Tennessee Wife Receives $8,000 a Month in Rehabilitative Alimony
Tennessee law case summary on alimony in Tennessee divorce and family law from the Tennessee Court of Appeals.
Kathryn A. Duke v Harold W. Duke III – Tennessee Rehabilitative Alimony Law – 16 Years + Married |Note: this is the second case summary on alimony in this blog.
Kathryn A. Duke, the wife and Harold W. Duke, III, the husband, were married in 1991 and had three children. The husband is a medical doctor and the owner of Emergency Services Network (ESN), a business that operates emergency departments in hospitals. The wife worked for seven years as a registered nurse but stopped working after the birth of their first child in November 1995. The mother filed for divorce in May 2007. Grounds for divorce included irreconcilable differences, inappropriate marital conduct and substance abuse. After a six day trial, the court granted the divorce, divided the marital property, gave the mother rehabilitative alimony in the amount of $8,000 a month for eight years, required the husband to pay into educational trusts for the three children and to pay the wife over $309,000 in legal fees. The mother appealed the categorization of alimony and the father appealed the award of legal fees and payments to educational trusts for the children.
Trusts for higher education
The trial court ordered the father to pay into an educational trust for each of his children ($15,000 a year each for two children and $20,000 a year for the third child) for post-high school education. The father argued that these sums were well above what was required by the child support guidelines and that he had already set up accounts for his children containing amounts higher than tuition at the University of Tennessee. He argued that their college fees should be paid from those accounts. According to evidence, the accounts, which were set up prior to the start of divorce proceedings, were not specifically designated for education. However, the trial court’s order to open these educational trust funds did not include any reasoning for the amount required and neither side brought evidence regarding the future costs of higher education for the children. Therefore, the court of appeals affirmed the lower court’s ruling that the father must establish educational trusts for his children, but asked the lower court to consider the amount to be deposited in these trusts each year.
Award of rehabilitative alimony is justified
On appeal, the wife argued that an award of alimony in futuro was required, and not an award of rehabilitative alimony as ordered by the trial court. According to the law, rehabilitative alimony gives the disadvantaged spouse an opportunity to gain job skills or education in order to enable her to become self-sufficient. In contrast, alimony in futuro provides long-term support, until death or remarriage, when there is an economic disadvantage and rehabilitation of the disadvantaged spouse is not feasible.

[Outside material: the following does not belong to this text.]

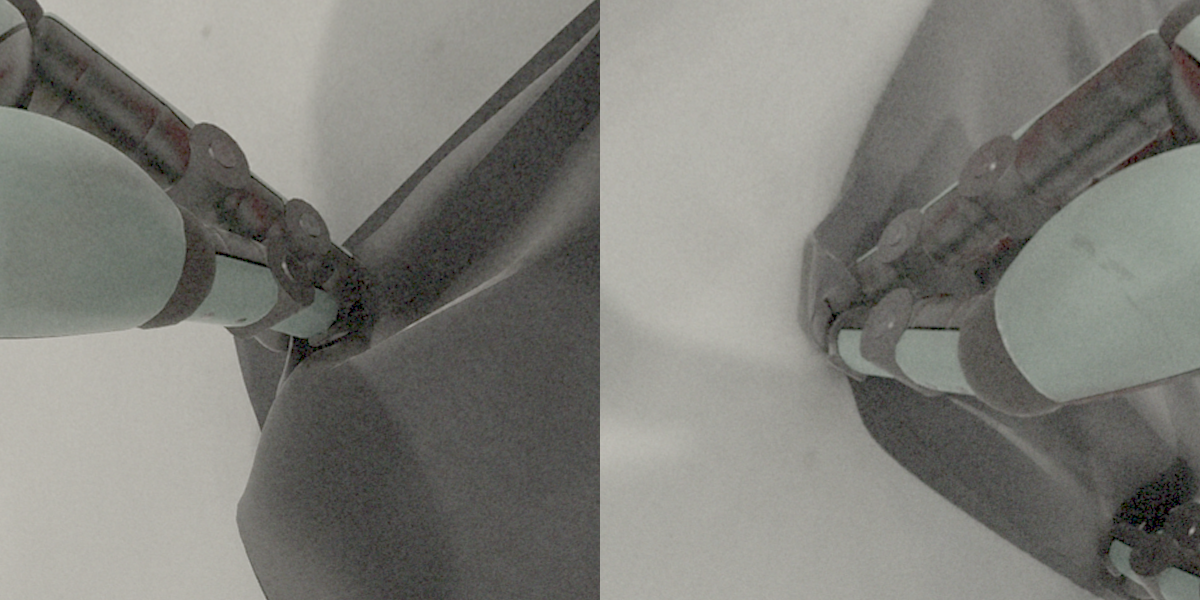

The wife argued that the court’s decision is contrary to the law, since the husband makes over $1,000,000 per year and as a nurse, the wife can never expect to approach even 10% of those earnings.
In this case, the mother is young and healthy, previously worked as a nurse and has time to work since her children are in school all day. The trial court therefore held that she can be rehabilitated. At the same time, she is in need and the husband is able to pay, which is the primary consideration when awarding alimony. Alimony in futuro, as determined in Gonsewski, is only granted when rehabilitation is not feasible and long term support necessary – the income of each spouse is not relevant. While the law requires that the post-rehabilitation standard of living of the disadvantaged spouse should be comparable to that of the other spouse, the earning disparity, “standing alone”, is not enough to prove that living standards are not comparable. Finally, the need discussed in the law is not the need to reach parity with the advantaged spouse but rather “the need to be rehabilitated to increase earning capacity and to be assisted in the rehabilitation.”
No. M2009-02401-COA-R3-CV (Tenn. Ct. App. June 1, 2012).
See original opinion for exact language. Legal citations omitted.